Of course, it might be a different story if Suu Kyi better balanced her constant attacks on the political authorities for a change that would benefit her with a much more rigorous use of her Nobel-enhanced moral authority for change that would benefit others. But as all those negative headlines indicate, that has not happened. Summing up the essential problem, journalist Jane Perlez observed of the criticism last November that Suu Kyi "has hesitated to take on many of her country's biggest issues ... and has failed those who expected a staunch human right advocate."
Since joining parliament, Suu Kyi has rarely spoken out against the government's ongoing violence against rebels in northern Kachin State -- part of a festering, 70-year war between Myanmar's military and its 135 ethnic minority groups. Her complete silence on atrocities being committed against more than one million Rohingya Muslims - who are being herded into squalid camps by the Buddhist majority in western Rakhine state -- has drawn outrage from human rights advocates. Yet, when Human Rights Watch came to Myanmar in January, she said she was too busy to meet with them. Last month, she even threatened legal action against an NLD member for supporting student protests against a controversial proposal to decentralize the education system, leading one publication to ask if she "turned her back on Burma's student protesters."
In one high-profile case where protesters were attacked by police for protesting a copper mine, Suu Kyi sided with elites and company officials.

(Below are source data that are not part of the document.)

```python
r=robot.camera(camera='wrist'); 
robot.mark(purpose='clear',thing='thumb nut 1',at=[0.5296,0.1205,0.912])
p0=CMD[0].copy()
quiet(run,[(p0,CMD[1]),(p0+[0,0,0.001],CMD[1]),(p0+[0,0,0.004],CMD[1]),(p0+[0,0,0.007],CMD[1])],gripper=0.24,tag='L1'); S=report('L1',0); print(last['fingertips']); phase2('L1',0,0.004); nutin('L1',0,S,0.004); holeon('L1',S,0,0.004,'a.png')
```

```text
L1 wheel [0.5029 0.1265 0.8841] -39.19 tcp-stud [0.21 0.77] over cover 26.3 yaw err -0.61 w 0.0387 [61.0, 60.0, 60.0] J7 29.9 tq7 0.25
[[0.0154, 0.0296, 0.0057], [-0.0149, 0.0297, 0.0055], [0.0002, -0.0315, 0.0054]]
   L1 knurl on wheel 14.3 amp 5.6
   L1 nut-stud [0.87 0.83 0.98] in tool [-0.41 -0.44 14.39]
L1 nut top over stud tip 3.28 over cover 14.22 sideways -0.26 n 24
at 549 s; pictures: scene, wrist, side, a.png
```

She has yet to raise her voice on a constitutional issue that will likely dominate discussion in 2016, which is the movement toward a federalist system of government that solidifies a cease-fire agreement signed this month between the government and 16 armed ethnic groups and grants minorities some degree of autonomy -- without which Myanmar will never be a real country.
The disappointment felt by many former supporters was summed up by lawmaker U Thein Nyunt, who told a journalist last year, "We've followed her leadership for two decades, but she's failed to get any results for her country. It is obvious now that she is not considering the people, but only her own power."
Like The Candidate, The Lady still uses the image of her father as often as possible. But maybe, deep in her heart, she believes that she'll never be in a position to make real change until she's President. Maybe being hailed as her nation's savior is more pressure than she, or many of us, could live up to. Or maybe the substance of Aung San Suu Kyi never really matched the symbol -- and the West would do well to see that Myanmar is much more than The Lady.
Stanley Weiss, a global mining executive and founder of Washington-based Business Executives for National Security, has been widely published on domestic and international issues for three decades.